By paying higher gas fees, these bots ensure their transactions are prioritized by validators, driving up gas fees for everyone else on the network.

Bots Among Most Active Ethereum Addresses

MEV Bots are often some of the most active Ethereum addresses. For instance, in the last 24 hours, a bot  responsible for 7,435 transactions was the single largest gas spender on the network, forking out over $190,000 worth of ETH and accounting for 9.55% of all fees.

While the prevalence of bots isn’t exclusive to Ethereum, the platform’s open mempool and high DeFi activity means it suffers more acutely from MEV-induced fee hikes than other blockchains.

However, leading figures in the space have proposed potential Ethereum improvements that could mitigate their effect on gas fees.

Vitalik Buterin Proposes Solutions for Ethereum’s MEV Problem

Ethereum founder Vitalik Buterin recently addressed the MEV problem in a blog post  arguing that the community should pursue a two-pronged approach focused on MEV minimization and MEV quarantining

The first strategy revolves around minimizing the information available to block producers, thus reducing the revenue bots are able to capture.

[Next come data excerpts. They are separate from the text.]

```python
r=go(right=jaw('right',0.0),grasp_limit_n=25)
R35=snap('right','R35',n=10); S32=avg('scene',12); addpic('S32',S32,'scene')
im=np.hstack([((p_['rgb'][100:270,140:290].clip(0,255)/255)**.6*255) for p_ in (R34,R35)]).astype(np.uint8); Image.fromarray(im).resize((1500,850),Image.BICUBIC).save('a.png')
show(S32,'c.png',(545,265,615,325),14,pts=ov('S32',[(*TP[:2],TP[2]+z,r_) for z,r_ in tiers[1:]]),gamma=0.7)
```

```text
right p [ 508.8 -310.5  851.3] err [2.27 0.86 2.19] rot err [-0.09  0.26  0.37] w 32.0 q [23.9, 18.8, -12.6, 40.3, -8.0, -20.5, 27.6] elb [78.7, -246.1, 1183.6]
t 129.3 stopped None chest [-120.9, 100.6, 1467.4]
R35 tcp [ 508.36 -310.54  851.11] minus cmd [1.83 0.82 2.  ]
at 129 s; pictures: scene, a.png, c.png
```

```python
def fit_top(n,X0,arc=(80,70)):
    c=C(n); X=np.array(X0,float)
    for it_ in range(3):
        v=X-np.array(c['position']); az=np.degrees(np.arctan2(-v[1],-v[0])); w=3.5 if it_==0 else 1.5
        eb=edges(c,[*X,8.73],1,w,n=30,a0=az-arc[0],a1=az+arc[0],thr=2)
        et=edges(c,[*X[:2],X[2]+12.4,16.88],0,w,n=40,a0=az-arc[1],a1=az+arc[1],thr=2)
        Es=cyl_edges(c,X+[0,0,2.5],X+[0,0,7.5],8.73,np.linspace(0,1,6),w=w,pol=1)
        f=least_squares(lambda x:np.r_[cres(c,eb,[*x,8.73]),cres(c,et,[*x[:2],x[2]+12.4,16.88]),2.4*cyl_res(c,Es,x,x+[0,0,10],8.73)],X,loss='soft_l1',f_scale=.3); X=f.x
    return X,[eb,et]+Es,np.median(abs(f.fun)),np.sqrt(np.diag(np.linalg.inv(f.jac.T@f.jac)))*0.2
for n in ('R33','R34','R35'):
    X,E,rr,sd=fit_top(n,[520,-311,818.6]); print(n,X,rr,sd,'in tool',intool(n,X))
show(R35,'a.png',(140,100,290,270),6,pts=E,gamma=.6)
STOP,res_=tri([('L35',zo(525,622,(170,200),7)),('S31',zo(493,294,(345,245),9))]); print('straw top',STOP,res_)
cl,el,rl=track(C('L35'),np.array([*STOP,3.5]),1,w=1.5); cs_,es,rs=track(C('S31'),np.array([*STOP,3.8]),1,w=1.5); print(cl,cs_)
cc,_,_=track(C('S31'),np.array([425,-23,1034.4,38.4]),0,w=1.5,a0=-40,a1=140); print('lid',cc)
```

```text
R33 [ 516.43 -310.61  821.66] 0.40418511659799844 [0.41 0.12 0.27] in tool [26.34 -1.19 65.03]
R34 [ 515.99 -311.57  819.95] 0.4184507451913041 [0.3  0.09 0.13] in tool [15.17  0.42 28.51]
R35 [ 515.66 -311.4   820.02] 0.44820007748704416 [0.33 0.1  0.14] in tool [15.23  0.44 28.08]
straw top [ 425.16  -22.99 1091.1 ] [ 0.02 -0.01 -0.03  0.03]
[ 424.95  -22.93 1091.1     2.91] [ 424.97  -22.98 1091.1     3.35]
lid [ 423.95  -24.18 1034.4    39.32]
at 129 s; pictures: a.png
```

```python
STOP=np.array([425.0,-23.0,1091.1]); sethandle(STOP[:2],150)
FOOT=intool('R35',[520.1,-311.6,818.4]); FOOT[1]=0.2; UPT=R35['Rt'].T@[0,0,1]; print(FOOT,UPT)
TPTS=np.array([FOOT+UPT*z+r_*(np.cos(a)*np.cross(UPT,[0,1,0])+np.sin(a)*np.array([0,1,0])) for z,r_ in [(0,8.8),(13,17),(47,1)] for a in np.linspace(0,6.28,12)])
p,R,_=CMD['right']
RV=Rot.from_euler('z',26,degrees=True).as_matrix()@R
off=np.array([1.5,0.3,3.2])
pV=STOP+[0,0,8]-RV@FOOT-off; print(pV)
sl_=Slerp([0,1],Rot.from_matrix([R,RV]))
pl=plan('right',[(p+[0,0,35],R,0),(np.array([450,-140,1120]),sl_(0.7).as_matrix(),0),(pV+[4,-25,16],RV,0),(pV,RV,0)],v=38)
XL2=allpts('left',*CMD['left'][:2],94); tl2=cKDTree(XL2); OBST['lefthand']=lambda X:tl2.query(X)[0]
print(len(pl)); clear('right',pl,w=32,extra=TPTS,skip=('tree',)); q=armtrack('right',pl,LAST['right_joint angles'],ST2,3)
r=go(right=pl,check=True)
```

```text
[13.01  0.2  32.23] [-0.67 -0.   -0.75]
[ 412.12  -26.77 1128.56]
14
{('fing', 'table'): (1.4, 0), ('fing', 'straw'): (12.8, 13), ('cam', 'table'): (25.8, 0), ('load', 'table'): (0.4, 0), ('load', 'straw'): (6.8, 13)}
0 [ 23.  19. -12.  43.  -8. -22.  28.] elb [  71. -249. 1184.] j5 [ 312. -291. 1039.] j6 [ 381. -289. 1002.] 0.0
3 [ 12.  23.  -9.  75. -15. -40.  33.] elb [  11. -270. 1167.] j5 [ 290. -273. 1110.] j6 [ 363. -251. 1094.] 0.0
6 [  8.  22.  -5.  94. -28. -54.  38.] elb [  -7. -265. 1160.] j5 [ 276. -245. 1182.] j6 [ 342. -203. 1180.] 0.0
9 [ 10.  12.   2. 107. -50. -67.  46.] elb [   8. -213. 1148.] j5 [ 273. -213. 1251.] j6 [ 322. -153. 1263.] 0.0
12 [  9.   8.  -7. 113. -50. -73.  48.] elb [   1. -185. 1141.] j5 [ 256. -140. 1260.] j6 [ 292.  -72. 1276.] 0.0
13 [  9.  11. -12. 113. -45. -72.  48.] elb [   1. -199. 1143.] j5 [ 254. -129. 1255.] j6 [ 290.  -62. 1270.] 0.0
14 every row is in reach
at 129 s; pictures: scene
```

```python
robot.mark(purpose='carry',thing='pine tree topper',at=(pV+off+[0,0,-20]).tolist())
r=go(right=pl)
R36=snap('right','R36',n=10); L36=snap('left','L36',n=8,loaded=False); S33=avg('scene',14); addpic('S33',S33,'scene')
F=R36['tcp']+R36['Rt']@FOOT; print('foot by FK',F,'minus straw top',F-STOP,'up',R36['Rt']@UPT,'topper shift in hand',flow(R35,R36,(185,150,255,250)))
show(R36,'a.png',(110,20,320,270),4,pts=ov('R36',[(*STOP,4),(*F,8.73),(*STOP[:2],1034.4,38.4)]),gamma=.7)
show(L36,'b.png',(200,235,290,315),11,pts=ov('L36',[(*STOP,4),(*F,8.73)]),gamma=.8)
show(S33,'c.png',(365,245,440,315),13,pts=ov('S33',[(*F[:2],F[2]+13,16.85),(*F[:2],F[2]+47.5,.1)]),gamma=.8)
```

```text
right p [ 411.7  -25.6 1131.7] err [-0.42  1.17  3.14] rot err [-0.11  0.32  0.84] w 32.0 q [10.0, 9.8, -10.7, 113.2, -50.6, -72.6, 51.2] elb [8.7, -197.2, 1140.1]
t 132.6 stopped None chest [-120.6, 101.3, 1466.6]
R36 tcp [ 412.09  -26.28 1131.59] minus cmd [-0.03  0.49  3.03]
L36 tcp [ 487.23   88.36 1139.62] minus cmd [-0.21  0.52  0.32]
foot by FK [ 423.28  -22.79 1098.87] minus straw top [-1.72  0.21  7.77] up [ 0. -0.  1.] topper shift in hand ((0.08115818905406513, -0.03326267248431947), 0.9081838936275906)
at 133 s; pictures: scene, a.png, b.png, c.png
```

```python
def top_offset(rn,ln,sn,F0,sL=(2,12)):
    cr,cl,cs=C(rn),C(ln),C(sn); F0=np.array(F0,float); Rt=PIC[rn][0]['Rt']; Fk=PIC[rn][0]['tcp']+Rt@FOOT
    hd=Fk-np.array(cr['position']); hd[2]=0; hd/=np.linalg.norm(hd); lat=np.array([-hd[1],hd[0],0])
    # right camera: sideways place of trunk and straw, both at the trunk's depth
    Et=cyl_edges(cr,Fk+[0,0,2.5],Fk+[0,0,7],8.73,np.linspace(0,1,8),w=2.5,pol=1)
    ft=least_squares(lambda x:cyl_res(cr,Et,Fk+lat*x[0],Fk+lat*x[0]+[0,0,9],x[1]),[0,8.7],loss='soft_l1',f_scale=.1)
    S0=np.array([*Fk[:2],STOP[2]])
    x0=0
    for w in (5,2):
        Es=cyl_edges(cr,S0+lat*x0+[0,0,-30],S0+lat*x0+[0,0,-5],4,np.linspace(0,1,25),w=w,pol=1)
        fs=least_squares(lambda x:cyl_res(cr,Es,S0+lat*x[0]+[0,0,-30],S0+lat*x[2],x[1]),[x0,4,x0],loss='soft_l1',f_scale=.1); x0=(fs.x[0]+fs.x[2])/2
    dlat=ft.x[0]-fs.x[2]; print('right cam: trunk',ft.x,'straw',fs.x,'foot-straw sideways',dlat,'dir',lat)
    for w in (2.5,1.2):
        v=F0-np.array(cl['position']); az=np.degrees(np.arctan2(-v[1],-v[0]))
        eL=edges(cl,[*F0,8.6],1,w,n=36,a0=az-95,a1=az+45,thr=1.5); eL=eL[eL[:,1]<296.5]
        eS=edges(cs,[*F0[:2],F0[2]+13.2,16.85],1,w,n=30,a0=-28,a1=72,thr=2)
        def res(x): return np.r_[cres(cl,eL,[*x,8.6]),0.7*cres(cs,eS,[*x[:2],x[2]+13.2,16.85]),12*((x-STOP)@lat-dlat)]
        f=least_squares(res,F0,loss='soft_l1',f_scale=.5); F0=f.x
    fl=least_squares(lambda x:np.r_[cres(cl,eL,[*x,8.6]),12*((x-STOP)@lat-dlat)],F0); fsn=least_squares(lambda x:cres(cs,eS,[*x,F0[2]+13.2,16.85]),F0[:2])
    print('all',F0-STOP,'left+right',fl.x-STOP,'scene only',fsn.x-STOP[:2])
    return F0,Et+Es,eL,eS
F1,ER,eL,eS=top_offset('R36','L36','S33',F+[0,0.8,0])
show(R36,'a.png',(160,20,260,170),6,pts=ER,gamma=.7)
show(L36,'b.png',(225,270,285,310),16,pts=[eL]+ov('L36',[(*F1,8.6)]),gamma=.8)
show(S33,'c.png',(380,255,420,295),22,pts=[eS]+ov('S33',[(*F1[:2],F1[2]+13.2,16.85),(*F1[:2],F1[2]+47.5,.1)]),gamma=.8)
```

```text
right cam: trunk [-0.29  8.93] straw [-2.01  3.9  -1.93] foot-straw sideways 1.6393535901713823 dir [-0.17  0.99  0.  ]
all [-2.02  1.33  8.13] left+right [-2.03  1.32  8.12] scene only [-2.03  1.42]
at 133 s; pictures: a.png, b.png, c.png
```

The second involves accepting the existence of the MEV economy but trying to limit its impact on fees by separating the task of ordering blocks from the rest of the validation process. 

One way to achieve MEV minimization would be to promote what Buterin calls “MEV-free alternatives to Uniswap.”

Because of its public liquidity pool model, Uniswap creates significant MEV opportunities for bots, which exploit small price fluctuations that occur between trades being initiated and blocks being printed. In contrast to Uniswap’s peer-to-pool system, Decentralized Exchanges (DeXs) like CoWswap deploy a peer-to-peer model that limits the trading data available to bots before it is posted to the blockchain.

Meanwhile, at the protocol level, Buterin highlighted the potential for encrypted mempools to prevent MEV strategies such as sandwich attacks, which place transactions before and after trades to exploit them for profit.

Although he said it is worth pursuing, Buterin noted that MEV minimization alone won’t be sufficient and Ethereum will need some kind of MEV quarantining too. To that end, he welcomed moves to introduce a concept known as proposer-builder separation (PBS).

Proposer-Builder Separation

Under the current model, Ethereum validators create and broadcast blocks to the rest of the network. But going forward, the Ethereum roadmap includes plans to transition to a PBS model 

PPBS splits the tasks of creating and distributing blocks across multiple validators. Block builders are responsible for selecting and ordering the transactions in each block. Independent block proposers cannot see the contents of the block, they simply choose the most profitable one and broadcast it to the network.

Separating block builders and proposers would make it much harder to profit from the inclusion/exclusion and order of transactions, completely reconfiguring the economics of MEV. 

PBS might not completely do away with Bots, but it would place them on a more even playing field with genuine users. By limiting opportunities for MEV extraction, it could significantly reduce Ethereum’s bot activity and drive down fees for everyone.